Today, Brain Pickings provides the bulk of her income. She eschews ads on the site, but openly solicits donations and earns a percentage from books purchased on her recommendation through Amazon. (Ms. Slaughter said she gives $25 a month — “a lot like giving to your public radio station.”) The earnings are “enough for me to live my life comfortably,” Ms. Popova said, “and be able to do what I do.”
So what exactly is it that she does? Ms. Popova says she views her job as “helping people become interested in things they didn’t know they were interested in, until they are.” One entry might discuss how to find your true passion, with links to a talk by Alain de Botton, a book by the cartoonist Hugh MacLeod and a commencement address by Steve Jobs; another, how she asked an artist friend to illustrate thoughts on love from Susan Sontag’s diaries. Recently she recounted an aging Helen Keller’s visit to Martha Graham’s studio.
Paola Antonelli, a senior curator at the Museum of Modern Art and a friend of Ms. Popova’s, said a good curator was someone whose own taste had somehow become the taste of millions. “What Maria has is the DNA of millions of people,” Ms. Antonelli said. “She somehow tunes in to what would make other people dream, or inspire them in a way that is quite unique.”
One feature that helps make Ms. Popova’s work so popular is the visual style of her entries, with catchy graphics, abundant photographs and whimsical illustrations. In some ways, this reflects her personal style: she favors simple black clothes, highlighted by playful yellow accessories, including a yellow Lego ring and yellow clogs. Her apartment is filled with yellow boxing gloves, a yellow fire extinguisher and a giant yellow Lego piece.
But her commercial instincts are rooted in a deeper place. Coming of age in post-communist Eastern Europe, Ms. Popova developed an interest in consumerism, “the notion of people making sense of themselves through stuff, through what they own and what they buy.” Brain Pickings takes ideas that are abstract, even arcane, and repackages them in a perky, Warhol way, which makes them accessible to the masses. One word that comes to mind is “bourgeois.”
“What it reminds me of,” said Edward Tufte, the Yale professor emeritus of computer science, statistics and political science, “is there was a great series of interviews with authors in ‘The Paris Review.’ I read those over and over for inspiration but also to try to understand the meaning of a creative life.”

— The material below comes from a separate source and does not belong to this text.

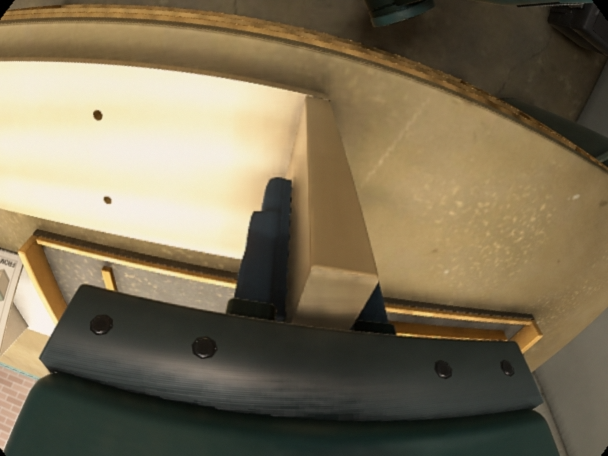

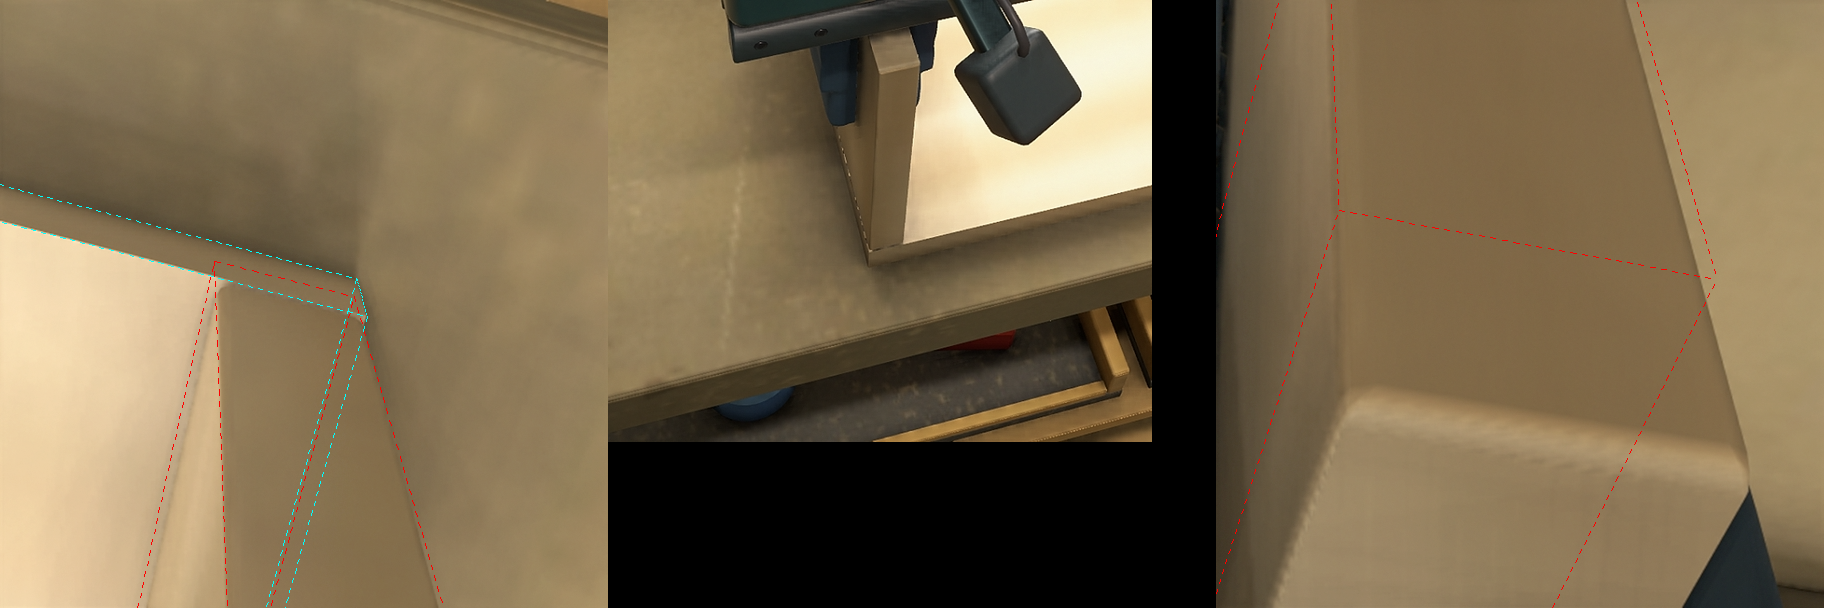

She has faced criticism, of course. She has been dismissed as elitist and condescending. An initiative she helped start last spring, the Curator’s Code, which called for more respect and attribution in the Twittersphere, was harshly criticized. Ms. Popova responded in a blog post that began, “In times of turmoil, I often turn to one of my existential pillars of comfort: Albert Einstein’s ‘Ideas and Opinion.’ ” She ended with this thought: “There is a way to critique intelligently and respectfully, without eroding the validity of your disagreement. It boils down to manners.”
As for her future, Ms. Popova said she had little interest in expanding her brand. “I get asked all the time, ‘How’s it going to scale?’ ‘What’s next?’ ” she said. “What I do is what I do, and I don’t think I’m ever going to change that.” The woman who rails against her contemporaries for turning their backs on old books said she had no interest in writing one. “That’s such an antiquated model of thinking,” she said. “Why would I want to write something that’s going to have the shelf life of a banana?”

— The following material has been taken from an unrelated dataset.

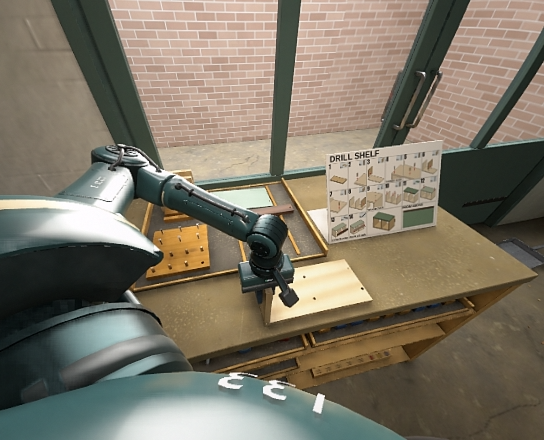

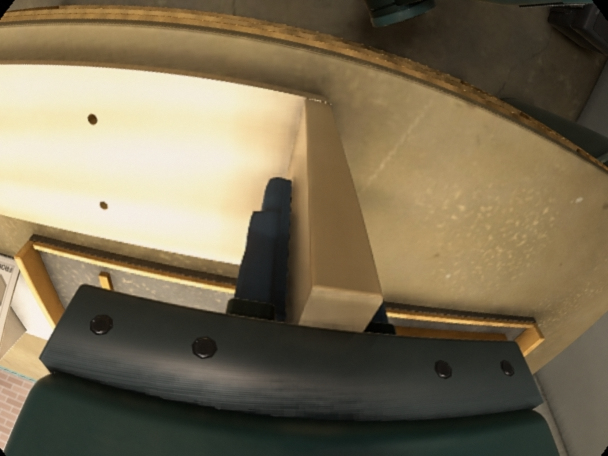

Instead, she is committed to the Internet. “So much of what the Web is presenting lowers people down,” she said. “What Paris Hilton ate for breakfast”; by contrast, the vast majority of its gems remain untapped.

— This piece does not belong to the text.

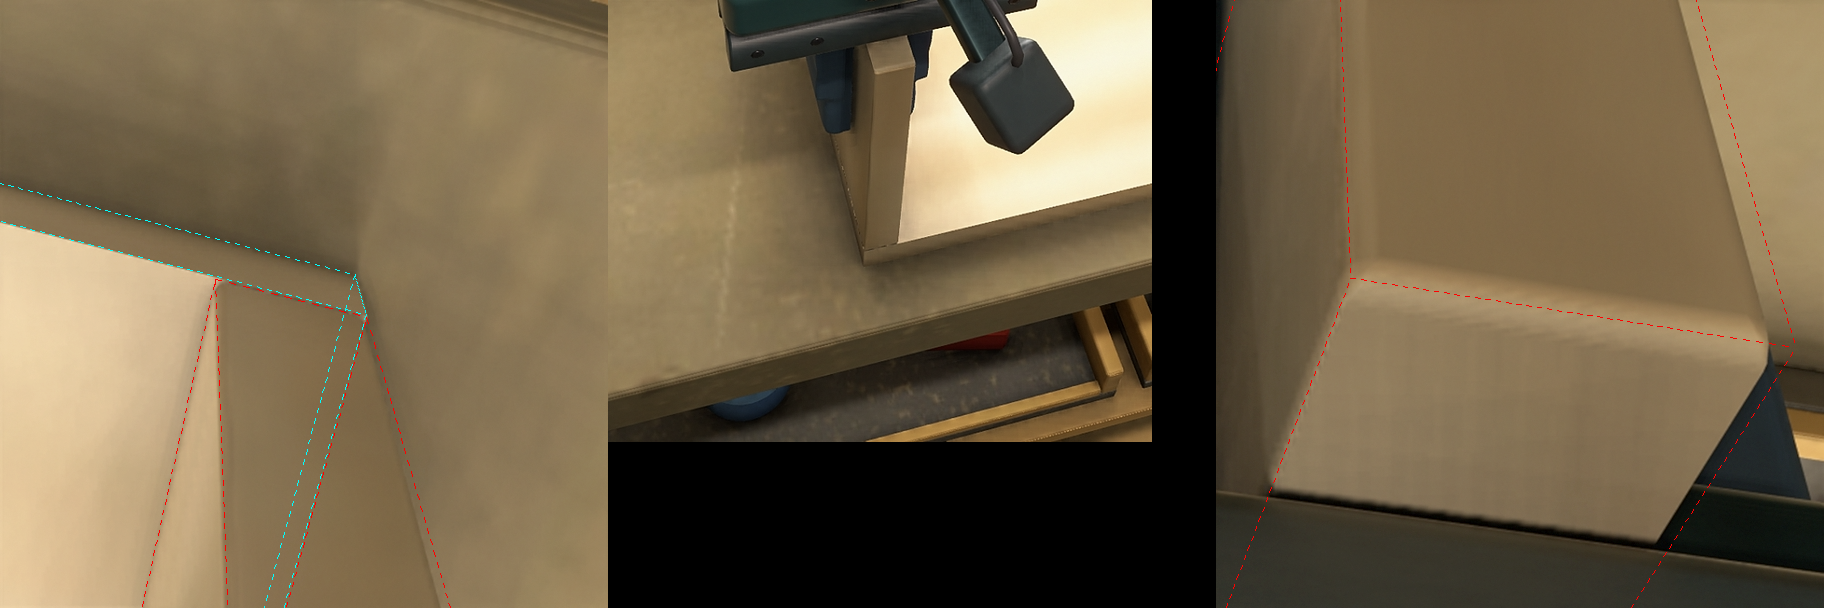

Brain Pickings is her attempt to create a 21st-century library, as she put it. “I want to build a new framework for what information matters,” she said. In effect, she wants to recreate the portals she first viewed the world through as a child — the library science of her mother and the encyclopedia of her grandmother.
And if she’s able to do that? “I’ll feel stimulated,” she said, “like I’m learning.”